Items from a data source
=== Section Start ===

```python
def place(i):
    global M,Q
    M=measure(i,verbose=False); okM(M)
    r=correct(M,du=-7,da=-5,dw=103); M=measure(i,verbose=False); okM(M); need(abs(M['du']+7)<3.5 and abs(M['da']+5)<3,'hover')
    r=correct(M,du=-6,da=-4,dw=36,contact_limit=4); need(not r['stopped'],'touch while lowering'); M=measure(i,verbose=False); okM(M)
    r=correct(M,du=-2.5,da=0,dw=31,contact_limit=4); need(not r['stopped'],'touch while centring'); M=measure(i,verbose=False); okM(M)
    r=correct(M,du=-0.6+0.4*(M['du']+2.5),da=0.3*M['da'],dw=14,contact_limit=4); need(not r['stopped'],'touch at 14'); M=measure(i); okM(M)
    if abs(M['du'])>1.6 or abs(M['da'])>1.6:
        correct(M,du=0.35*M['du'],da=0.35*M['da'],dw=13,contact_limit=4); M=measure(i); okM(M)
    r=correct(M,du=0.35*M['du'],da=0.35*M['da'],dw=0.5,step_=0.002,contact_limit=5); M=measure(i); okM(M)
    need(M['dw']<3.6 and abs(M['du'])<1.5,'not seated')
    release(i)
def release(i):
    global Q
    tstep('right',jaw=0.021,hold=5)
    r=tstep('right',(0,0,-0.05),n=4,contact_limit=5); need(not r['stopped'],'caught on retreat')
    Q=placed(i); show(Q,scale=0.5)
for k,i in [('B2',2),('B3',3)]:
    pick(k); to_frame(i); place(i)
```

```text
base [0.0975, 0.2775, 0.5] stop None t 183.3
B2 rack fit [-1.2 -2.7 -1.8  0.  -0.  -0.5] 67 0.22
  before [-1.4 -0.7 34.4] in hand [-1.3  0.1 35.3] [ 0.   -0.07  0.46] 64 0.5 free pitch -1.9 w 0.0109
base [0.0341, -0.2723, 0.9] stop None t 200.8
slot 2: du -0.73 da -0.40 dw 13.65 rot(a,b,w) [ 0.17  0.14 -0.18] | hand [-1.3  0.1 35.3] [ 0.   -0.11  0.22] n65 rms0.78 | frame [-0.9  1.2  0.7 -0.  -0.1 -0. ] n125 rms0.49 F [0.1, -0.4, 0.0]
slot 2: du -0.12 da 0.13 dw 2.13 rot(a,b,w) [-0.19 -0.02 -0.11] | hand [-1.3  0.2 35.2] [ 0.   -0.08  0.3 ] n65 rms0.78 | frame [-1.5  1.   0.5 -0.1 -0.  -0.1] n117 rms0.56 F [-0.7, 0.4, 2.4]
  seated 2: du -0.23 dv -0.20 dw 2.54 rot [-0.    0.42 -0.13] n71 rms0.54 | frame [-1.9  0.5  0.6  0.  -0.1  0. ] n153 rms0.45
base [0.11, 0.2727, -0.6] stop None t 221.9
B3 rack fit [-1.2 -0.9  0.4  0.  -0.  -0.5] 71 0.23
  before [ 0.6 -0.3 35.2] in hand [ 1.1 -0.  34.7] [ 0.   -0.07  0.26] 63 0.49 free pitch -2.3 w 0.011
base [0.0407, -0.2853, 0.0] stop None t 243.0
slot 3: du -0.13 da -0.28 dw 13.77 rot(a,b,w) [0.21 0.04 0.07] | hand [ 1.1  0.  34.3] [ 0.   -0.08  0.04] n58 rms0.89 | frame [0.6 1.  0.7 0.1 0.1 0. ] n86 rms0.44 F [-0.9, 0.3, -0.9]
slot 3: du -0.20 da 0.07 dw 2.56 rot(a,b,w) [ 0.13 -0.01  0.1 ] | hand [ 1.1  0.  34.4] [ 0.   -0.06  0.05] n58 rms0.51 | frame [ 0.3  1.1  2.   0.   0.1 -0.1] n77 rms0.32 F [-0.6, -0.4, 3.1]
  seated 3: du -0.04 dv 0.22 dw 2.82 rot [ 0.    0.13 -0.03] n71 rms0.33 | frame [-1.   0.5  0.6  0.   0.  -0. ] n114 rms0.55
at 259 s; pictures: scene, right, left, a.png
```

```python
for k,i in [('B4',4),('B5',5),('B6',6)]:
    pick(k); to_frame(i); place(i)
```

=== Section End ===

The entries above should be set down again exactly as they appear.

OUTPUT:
```python
def place(i):
    global M,Q
    M=measure(i,verbose=False); okM(M)
    r=correct(M,du=-7,da=-5,dw=103); M=measure(i,verbose=False); okM(M); need(abs(M['du']+7)<3.5 and abs(M['da']+5)<3,'hover')
    r=correct(M,du=-6,da=-4,dw=36,contact_limit=4); need(not r['stopped'],'touch while lowering'); M=measure(i,verbose=False); okM(M)
    r=correct(M,du=-2.5,da=0,dw=31,contact_limit=4); need(not r['stopped'],'touch while centring'); M=measure(i,verbose=False); okM(M)
    r=correct(M,du=-0.6+0.4*(M['du']+2.5),da=0.3*M['da'],dw=14,contact_limit=4); need(not r['stopped'],'touch at 14'); M=measure(i); okM(M)
    if abs(M['du'])>1.6 or abs(M['da'])>1.6:
        correct(M,du=0.35*M['du'],da=0.35*M['da'],dw=13,contact_limit=4); M=measure(i); okM(M)
    r=correct(M,du=0.35*M['du'],da=0.35*M['da'],dw=0.5,step_=0.002,contact_limit=5); M=measure(i); okM(M)
    need(M['dw']<3.6 and abs(M['du'])<1.5,'not seated')
    release(i)
def release(i):
    global Q
    tstep('right',jaw=0.021,hold=5)
    r=tstep('right',(0,0,-0.05),n=4,contact_limit=5); need(not r['stopped'],'caught on retreat')
    Q=placed(i); show(Q,scale=0.5)
for k,i in [('B2',2),('B3',3)]:
    pick(k); to_frame(i); place(i)
```

```text
base [0.0975, 0.2775, 0.5] stop None t 183.3
B2 rack fit [-1.2 -2.7 -1.8  0.  -0.  -0.5] 67 0.22
  before [-1.4 -0.7 34.4] in hand [-1.3  0.1 35.3] [ 0.   -0.07  0.46] 64 0.5 free pitch -1.9 w 0.0109
base [0.0341, -0.2723, 0.9] stop None t 200.8
slot 2: du -0.73 da -0.40 dw 13.65 rot(a,b,w) [ 0.17  0.14 -0.18] | hand [-1.3  0.1 35.3] [ 0.   -0.11  0.22] n65 rms0.78 | frame [-0.9  1.2  0.7 -0.  -0.1 -0. ] n125 rms0.49 F [0.1, -0.4, 0.0]
slot 2: du -0.12 da 0.13 dw 2.13 rot(a,b,w) [-0.19 -0.02 -0.11] | hand [-1.3  0.2 35.2] [ 0.   -0.08  0.3 ] n65 rms0.78 | frame [-1.5  1.   0.5 -0.1 -0.  -0.1] n117 rms0.56 F [-0.7, 0.4, 2.4]
  seated 2: du -0.23 dv -0.20 dw 2.54 rot [-0.    0.42 -0.13] n71 rms0.54 | frame [-1.9  0.5  0.6  0.  -0.1  0. ] n153 rms0.45
base [0.11, 0.2727, -0.6] stop None t 221.9
B3 rack fit [-1.2 -0.9  0.4  0.  -0.  -0.5] 71 0.23
  before [ 0.6 -0.3 35.2] in hand [ 1.1 -0.  34.7] [ 0.   -0.07  0.26] 63 0.49 free pitch -2.3 w 0.011
base [0.0407, -0.2853, 0.0] stop None t 243.0
slot 3: du -0.13 da -0.28 dw 13.77 rot(a,b,w) [0.21 0.04 0.07] | hand [ 1.1  0.  34.3] [ 0.   -0.08  0.04] n58 rms0.89 | frame [0.6 1.  0.7 0.1 0.1 0. ] n86 rms0.44 F [-0.9, 0.3, -0.9]
slot 3: du -0.20 da 0.07 dw 2.56 rot(a,b,w) [ 0.13 -0.01  0.1 ] | hand [ 1.1  0.  34.4] [ 0.   -0.06  0.05] n58 rms0.51 | frame [ 0.3  1.1  2.   0.   0.1 -0.1] n77 rms0.32 F [-0.6, -0.4, 3.1]
  seated 3: du -0.04 dv 0.22 dw 2.82 rot [ 0.    0.13 -0.03] n71 rms0.33 | frame [-1.   0.5  0.6  0.   0.  -0. ] n114 rms0.55
at 259 s; pictures: scene, right, left, a.png
```

```python
for k,i in [('B4',4),('B5',5),('B6',6)]:
    pick(k); to_frame(i); place(i)
```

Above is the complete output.